Jerusalem is an always stimulating, sometimes oppressive place to be even for a week. As its finest poet, Yehuda Amichai, wrote,
The air over Jerusalem is saturated with prayers and dreams
like the air over industrial cities.
It's hard to breathe.
Paradoxically, I found myself breathing most freely on Temple Mount, Haram es-Sharif, the Muslims' 'noble sanctuary' and the site of the first and second Jewish temples which were razed to the ground, leaving only Herod's massive base. Against its western wall Israelis come to bewail the temples' destruction at their most sacred place.
It was a bit of a fairground when we visited, sundry bar mitzvah ceremonies proceeding with much guying, dancing from the men and ululating and sweet-throwing from the women behind the barrier.
Having undergone one queue, we came out and joined another at the only one of the Haram's gates currently open to non-Muslims in the day's two brief windows of opportunity (we took the 12.30-1.30 slot). Security was especially tight owing to recent protests - in the midst of one of which a journalist friend of our hosts had her jaw broken by a stone - but once beyond the wooden ramp and the mercifully dormant riot shields
we did indeed seem to enter a kind of paradise in which the crowds quickly dispersed.
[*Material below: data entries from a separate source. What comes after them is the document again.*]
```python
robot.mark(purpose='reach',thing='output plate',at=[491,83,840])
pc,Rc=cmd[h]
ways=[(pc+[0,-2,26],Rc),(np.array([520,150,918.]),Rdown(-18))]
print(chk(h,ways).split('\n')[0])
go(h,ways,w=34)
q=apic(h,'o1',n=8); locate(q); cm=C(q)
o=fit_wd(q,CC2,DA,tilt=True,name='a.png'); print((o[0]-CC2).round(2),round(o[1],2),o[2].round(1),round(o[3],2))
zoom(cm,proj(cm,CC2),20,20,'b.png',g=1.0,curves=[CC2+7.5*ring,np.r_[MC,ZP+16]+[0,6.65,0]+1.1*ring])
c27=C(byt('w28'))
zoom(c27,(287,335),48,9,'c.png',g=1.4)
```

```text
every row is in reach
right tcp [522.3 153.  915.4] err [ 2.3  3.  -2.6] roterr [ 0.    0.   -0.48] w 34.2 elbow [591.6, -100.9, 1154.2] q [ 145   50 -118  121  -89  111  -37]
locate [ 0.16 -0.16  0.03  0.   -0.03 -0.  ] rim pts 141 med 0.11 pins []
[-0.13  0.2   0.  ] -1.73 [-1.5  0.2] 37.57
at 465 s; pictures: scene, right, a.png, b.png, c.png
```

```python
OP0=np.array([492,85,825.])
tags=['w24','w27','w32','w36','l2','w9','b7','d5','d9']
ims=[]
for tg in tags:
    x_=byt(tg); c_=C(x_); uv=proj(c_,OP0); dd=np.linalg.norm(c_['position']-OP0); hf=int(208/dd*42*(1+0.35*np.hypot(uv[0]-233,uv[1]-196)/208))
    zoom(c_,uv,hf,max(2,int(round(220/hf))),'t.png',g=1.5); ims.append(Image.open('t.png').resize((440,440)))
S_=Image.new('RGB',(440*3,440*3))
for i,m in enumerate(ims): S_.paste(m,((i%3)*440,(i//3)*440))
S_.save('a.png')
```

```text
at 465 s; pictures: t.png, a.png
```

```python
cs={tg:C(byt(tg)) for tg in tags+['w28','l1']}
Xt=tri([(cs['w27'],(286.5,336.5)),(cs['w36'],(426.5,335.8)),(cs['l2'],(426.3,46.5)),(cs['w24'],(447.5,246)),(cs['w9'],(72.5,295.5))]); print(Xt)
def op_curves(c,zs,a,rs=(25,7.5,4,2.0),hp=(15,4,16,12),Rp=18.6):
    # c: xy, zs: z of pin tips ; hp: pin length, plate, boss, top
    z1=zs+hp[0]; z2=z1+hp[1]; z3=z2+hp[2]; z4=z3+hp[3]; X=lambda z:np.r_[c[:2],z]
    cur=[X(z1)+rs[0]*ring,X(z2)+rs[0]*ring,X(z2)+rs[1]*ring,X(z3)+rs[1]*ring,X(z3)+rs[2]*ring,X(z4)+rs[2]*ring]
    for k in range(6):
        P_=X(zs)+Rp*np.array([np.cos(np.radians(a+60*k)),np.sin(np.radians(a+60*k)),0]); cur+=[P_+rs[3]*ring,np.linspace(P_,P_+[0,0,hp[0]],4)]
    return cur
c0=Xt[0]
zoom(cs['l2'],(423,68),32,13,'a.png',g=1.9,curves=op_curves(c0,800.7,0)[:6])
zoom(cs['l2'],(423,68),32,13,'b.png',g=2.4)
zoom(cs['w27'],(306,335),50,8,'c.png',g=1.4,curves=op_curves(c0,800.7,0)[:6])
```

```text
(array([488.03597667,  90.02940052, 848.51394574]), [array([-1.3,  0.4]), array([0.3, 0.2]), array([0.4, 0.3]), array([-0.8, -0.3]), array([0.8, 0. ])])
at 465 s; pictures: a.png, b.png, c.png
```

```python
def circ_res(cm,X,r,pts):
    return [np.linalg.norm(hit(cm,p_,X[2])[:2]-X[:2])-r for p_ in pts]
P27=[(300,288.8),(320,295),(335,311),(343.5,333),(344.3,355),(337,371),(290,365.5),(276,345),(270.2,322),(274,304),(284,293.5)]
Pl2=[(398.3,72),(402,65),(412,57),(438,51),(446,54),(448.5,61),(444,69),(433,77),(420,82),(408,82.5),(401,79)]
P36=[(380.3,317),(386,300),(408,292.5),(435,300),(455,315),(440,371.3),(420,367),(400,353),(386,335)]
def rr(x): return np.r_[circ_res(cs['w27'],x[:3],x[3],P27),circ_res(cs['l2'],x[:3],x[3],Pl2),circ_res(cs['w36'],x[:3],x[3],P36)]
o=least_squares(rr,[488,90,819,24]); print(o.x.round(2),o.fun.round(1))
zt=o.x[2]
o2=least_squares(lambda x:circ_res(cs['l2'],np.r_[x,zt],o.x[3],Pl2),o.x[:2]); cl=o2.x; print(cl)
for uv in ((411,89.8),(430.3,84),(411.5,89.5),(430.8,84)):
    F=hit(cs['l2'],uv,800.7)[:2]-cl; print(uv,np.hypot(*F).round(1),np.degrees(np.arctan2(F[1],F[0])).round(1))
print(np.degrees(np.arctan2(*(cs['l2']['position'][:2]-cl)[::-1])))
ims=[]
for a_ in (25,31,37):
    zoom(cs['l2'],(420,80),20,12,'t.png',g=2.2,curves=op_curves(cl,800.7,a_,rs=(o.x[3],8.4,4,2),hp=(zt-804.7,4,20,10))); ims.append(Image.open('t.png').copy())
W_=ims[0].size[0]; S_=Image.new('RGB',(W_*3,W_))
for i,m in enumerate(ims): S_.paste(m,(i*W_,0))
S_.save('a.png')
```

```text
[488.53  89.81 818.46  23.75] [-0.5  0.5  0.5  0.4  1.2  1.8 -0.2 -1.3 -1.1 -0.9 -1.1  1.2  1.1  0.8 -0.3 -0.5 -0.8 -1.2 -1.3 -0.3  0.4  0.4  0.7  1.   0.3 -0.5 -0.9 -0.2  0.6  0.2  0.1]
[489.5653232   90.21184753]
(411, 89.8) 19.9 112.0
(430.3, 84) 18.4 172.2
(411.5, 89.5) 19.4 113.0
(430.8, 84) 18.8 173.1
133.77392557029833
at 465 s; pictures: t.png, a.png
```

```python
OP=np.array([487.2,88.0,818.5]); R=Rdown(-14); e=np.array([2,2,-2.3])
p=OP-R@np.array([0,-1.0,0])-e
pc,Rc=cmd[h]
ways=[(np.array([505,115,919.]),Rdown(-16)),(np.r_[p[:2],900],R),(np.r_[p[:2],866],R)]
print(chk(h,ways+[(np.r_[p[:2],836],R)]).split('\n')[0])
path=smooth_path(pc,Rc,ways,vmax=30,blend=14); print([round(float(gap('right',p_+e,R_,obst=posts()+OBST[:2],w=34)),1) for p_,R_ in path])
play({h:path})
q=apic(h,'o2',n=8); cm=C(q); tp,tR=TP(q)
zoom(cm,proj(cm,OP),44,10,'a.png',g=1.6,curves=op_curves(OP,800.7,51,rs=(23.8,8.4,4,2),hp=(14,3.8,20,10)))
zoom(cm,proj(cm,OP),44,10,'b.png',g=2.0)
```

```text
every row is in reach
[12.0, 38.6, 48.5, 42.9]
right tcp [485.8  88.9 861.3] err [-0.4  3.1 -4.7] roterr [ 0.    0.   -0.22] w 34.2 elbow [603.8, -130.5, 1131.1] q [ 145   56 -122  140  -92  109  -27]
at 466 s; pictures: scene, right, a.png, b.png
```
The centrepiece is of course the late 7th century octagonal Dome, not a prayer hall - that function is served by the Al-Aqsa Mosque to the south - but a shrine to house the putative rock on which Abraham determined to sacrifice his son (Isaac in the Old Testament, Ishmael in the Koran).
Its lower walls of white veined marble and upper tiers of glazed tiles, originally commissioned by Suleyman the Magnificent to replace the original mosaics, exist in perfect harmony with its perfect proportions beneath the dome itself, now of anodized aluminium rather than gold.
Yet what brings tears to the eyes is not so much the building, the interior of which is currently closed to non-Muslims, as its place at the heart of the most breathtakingly beautiful man-made terrace I've seen. For sheer spaciousness and light-filled splendour it even outstrips the centre of Isfahan and the Omayyad Mosque in Damascus. It's also in such marked contrast to the Crusader gloom of the Church of the Holy Sepulchre, though that offers weird fascinations of its own (of which more anon). Approached by eight flights of stairs surmounted by elegant archways or qanats, the sanctuary contains other more gem-like buildings, among them the Dome of the Spirits,
the Dome of the Ascension marking the culmination of Mohammed's night journey which makes this the third most sacred Muslim site
and the exquisitely decorated Dome of the Chain, its purpose unclear (though it may have been a small-scale prototype for the main building).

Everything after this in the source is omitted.